Storing something in a struct alongside its "owner"?

⚓ Rust    📅 2026-07-13    👤 surdeus    👁️ 2      

surdeus

I mess around with rust every once in a while, and often run into issues where I want a struct to hold both some sort of system, and things created by that system that must not outlive it.

Most recently, using TextureCreator and Texture from the sdl3 crate put me in this situation:

struct State<'a> {
    canvas: WindowCanvas,
    tc: TextureCreator<WindowContext>,
    textures: Vec<Texture<'a>>, // textures must live as long as `tc`.
    // ...
}

Seems easy, right? Simple enough concept, I store a thing and the resources I used to create it, it's inherently obvious that they cannot outlive each other.

Now that I have my structure, I want to make a simple method to load textures.. and the borrow checker starts tormenting me!

For example, this initial approach does not work, insisting that the newly-added texture will not outlive self:

impl<'a> State<'a> {
    fn load_texture(&mut self, name: &str) -> Option<usize> {
        // ... omitted: load a texture, etc.
        self.textures.push(tex);
        // ... omitted: rest of the function
    }
}

I can resolve this by changing the self argument to &'a mut self... but then my main method seems convinced that I have taken an undying, infinite mutable reference to my state structure that lasts until the end of time.

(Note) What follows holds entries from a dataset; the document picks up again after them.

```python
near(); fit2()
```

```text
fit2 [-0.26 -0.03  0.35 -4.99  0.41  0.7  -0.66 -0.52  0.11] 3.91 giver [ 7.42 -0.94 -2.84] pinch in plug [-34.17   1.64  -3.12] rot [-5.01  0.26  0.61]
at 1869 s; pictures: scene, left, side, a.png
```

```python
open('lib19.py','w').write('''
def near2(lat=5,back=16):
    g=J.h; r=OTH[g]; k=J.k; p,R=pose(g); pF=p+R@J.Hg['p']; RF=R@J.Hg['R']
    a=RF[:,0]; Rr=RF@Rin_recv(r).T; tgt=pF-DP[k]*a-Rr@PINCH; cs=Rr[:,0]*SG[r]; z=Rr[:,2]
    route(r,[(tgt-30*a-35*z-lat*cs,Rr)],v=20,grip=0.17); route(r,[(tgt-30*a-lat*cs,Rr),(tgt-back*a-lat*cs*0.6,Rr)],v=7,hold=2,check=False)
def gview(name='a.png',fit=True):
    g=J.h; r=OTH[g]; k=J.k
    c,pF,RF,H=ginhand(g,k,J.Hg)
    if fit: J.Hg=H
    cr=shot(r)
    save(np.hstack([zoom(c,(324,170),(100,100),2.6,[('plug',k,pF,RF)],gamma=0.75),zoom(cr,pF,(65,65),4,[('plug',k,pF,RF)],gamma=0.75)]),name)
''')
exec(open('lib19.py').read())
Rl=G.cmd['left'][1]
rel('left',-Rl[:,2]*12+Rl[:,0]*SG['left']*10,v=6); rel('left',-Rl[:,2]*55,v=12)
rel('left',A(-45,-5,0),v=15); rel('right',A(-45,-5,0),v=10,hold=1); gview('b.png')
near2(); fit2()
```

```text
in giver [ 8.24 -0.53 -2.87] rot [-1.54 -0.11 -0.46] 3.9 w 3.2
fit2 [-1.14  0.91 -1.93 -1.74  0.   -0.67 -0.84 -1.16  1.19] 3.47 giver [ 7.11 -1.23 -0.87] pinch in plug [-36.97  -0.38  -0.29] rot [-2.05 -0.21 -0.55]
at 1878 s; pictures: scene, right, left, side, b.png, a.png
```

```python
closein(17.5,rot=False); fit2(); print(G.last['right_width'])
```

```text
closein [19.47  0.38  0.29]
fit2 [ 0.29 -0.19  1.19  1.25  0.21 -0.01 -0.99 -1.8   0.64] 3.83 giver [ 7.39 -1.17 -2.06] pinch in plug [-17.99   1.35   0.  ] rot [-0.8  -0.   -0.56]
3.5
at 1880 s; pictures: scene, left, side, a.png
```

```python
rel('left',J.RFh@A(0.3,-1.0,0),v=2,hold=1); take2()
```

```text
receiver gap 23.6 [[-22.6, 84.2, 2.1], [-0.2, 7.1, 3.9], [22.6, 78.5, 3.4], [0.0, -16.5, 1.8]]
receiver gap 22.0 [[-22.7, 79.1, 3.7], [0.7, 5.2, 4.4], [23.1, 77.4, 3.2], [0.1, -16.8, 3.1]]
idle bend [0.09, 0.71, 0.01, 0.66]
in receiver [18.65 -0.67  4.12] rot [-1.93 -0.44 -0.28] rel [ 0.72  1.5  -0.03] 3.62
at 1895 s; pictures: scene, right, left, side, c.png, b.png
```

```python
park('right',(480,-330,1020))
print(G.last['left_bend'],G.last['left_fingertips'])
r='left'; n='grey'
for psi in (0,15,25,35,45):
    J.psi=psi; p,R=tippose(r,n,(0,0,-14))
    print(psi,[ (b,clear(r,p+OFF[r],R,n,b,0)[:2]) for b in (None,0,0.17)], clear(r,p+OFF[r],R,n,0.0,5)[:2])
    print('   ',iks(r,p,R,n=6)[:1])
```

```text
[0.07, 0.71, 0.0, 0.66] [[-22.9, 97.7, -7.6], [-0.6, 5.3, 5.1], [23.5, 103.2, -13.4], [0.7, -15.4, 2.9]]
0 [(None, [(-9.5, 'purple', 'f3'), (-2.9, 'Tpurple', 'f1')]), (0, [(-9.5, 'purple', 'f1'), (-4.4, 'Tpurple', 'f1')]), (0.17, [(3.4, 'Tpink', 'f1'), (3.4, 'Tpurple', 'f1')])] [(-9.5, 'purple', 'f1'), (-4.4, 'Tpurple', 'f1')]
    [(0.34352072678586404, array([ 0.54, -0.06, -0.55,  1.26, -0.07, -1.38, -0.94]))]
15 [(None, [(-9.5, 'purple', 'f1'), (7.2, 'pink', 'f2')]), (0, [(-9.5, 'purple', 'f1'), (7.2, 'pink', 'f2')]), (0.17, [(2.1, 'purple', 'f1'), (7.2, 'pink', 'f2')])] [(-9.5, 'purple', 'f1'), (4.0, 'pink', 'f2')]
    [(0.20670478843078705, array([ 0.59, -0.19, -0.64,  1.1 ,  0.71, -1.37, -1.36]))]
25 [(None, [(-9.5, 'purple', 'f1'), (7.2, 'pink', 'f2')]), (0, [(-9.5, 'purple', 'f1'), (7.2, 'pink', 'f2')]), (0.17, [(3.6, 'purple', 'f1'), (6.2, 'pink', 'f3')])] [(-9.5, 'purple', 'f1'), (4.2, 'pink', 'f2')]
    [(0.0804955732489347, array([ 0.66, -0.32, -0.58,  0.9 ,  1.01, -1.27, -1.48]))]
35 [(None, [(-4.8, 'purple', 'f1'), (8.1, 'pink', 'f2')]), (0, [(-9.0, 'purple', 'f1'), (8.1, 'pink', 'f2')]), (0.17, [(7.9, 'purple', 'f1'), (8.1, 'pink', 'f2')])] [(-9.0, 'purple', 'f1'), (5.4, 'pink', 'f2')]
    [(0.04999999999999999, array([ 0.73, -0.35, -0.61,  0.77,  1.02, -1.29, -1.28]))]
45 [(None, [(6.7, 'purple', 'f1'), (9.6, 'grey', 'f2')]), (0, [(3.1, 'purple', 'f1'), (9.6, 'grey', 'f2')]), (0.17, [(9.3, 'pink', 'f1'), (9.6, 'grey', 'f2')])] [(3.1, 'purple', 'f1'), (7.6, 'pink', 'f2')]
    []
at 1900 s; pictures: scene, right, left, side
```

Structurally, what do I do about this? I've seen suggestions to keep the "owning" thing (in this case the TextureCreator) and "owned" thing (Textures) in wholly different structures, never to meet, but.. that seems super messy, probably resulting in having to pass the two structures separately through tons of functions. I want to store "all the context" in one struct for a reason, and it seems silly to split it to avoid a situation that doesn't even seem self-referential in a way that matters.